As the start of preschool draws nearer for Avery it makes crystal clear how lucky it has been to be with my kids everyday. I've long forgotten the stress of being a working mom and now have new stress (ie: house chores and being on what can feel like 24 hour household lock down).
I am very Type A and task oriented, I can let little things bother me until they become big things. One day, Jay spoke truth into my life. "Remember, being home is supposed to be fun?" With that statement everything changed. He was absolutely right. I was having fun but I was letting small things dampen the brightness of the day. I resolved to chill out. I like clean floors but they don't have to be mopped everyday. I made a chore chart that changed my life. I have organization now and a schedule that keeps my house on track and greatly reduced my stress. Throw in the meal plan I discovered and I actually have my household running well. But even with all this I still feel like I am dropping the ball.

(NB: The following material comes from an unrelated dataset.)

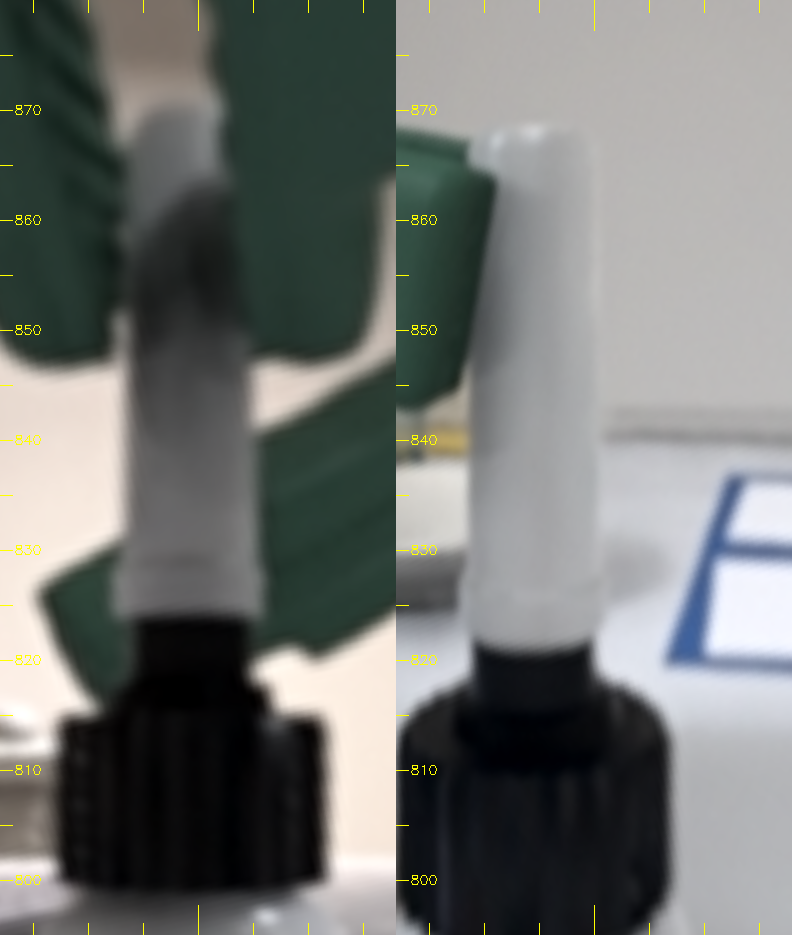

When I reflect on my day, I cringe at some things I said or did and smile at others. But sometimes when I reflect on the day and review the hustle and bustle I will wonder if I actually spent any quality time with my kids. I was with them all day sure, but did we read books today? Nope. Was I on the floor wrestling? Nope. Did I play dress up with Avery or cuddle Brenner? Not really.
Working so hard to get organized and check off errands, can I check off the most important box, true quality time with my kids?

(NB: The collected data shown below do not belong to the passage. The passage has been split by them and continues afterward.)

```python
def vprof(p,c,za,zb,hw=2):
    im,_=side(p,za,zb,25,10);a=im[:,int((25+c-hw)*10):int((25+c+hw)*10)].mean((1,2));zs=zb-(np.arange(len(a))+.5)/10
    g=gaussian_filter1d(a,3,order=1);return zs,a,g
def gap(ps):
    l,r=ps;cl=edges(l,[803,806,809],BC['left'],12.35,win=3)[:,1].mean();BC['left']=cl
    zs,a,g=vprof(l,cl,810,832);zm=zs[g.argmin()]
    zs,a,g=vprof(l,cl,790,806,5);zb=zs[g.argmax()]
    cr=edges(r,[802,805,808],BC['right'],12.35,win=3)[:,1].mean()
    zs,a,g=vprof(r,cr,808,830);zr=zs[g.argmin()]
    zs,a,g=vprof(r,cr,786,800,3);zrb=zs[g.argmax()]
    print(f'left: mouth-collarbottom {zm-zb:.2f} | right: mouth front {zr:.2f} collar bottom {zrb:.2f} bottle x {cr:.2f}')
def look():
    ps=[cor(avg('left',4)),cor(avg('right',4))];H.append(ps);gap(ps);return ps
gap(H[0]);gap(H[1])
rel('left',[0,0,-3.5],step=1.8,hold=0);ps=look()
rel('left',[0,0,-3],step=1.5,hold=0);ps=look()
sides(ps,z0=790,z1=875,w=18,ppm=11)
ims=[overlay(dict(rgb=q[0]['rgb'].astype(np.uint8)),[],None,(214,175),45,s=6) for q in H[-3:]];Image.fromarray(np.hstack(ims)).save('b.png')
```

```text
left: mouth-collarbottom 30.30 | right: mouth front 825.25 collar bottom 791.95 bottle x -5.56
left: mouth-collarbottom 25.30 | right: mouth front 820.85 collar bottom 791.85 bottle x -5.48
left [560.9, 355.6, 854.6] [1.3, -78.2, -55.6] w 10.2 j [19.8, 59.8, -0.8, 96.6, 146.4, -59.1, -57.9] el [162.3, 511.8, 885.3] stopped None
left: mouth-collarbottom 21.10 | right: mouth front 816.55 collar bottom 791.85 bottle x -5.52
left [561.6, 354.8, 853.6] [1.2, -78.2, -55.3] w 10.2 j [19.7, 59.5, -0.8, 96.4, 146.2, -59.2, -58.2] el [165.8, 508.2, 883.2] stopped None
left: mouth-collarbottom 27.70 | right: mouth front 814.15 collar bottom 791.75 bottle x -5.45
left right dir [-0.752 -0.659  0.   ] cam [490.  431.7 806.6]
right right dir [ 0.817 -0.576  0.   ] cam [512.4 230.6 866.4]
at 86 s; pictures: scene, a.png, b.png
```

I've been praying on this a lot. A Proverbs 31 wife, thats the life and marriage goal. Read it, it sounds exhausting lol.
But seriously, how to get it all done and still have true high energy fun time with my kids? My solution, work harder and faster. Maybe get up before kids, not with the kids. What are other moms doing? I want my kids to remember me playing with them not dragging them from store to store or always cleaning.
I have the ultimate luxury of time with my kids, it's up to me now to figure out the quality of that time. I want nothing but the best, even if I'm doing it all wrong.